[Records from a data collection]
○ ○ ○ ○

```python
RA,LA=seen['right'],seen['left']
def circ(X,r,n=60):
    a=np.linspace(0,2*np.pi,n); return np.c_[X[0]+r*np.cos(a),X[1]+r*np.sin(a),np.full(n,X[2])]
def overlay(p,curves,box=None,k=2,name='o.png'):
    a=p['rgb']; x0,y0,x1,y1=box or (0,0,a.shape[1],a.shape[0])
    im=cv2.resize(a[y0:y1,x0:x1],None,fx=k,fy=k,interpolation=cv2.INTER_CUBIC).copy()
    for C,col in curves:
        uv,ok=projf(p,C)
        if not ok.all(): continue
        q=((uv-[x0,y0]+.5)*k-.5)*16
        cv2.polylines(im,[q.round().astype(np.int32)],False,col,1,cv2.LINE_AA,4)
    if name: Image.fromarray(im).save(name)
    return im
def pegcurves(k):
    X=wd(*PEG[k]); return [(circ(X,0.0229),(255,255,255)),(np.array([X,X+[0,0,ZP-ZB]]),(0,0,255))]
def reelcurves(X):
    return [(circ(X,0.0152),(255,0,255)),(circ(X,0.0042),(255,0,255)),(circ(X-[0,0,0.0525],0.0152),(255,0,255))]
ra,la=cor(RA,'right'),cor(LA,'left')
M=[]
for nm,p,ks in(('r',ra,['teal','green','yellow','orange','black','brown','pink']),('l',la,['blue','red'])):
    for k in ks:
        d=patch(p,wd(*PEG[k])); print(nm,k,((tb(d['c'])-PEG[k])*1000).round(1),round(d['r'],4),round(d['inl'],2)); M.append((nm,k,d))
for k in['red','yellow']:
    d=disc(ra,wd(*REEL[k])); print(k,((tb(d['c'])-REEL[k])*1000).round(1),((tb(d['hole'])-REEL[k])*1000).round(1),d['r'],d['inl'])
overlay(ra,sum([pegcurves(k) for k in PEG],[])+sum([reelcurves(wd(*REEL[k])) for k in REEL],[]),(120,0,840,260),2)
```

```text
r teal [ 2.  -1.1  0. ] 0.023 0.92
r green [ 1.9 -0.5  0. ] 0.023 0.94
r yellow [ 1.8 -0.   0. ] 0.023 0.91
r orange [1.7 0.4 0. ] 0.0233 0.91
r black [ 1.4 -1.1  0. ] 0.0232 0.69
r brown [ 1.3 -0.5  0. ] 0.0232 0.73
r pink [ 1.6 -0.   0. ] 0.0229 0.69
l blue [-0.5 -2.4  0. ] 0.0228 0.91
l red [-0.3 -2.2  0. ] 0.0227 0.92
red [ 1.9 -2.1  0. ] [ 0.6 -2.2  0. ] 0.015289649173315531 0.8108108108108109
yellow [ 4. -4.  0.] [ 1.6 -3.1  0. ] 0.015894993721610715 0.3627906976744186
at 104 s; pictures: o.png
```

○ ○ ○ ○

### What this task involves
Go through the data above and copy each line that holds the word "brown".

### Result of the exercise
for nm,p,ks in(('r',ra,['teal','green','yellow','orange','black','brown','pink']),('l',la,['blue','red'])):
r brown [ 1.3 -0.5  0. ] 0.0232 0.73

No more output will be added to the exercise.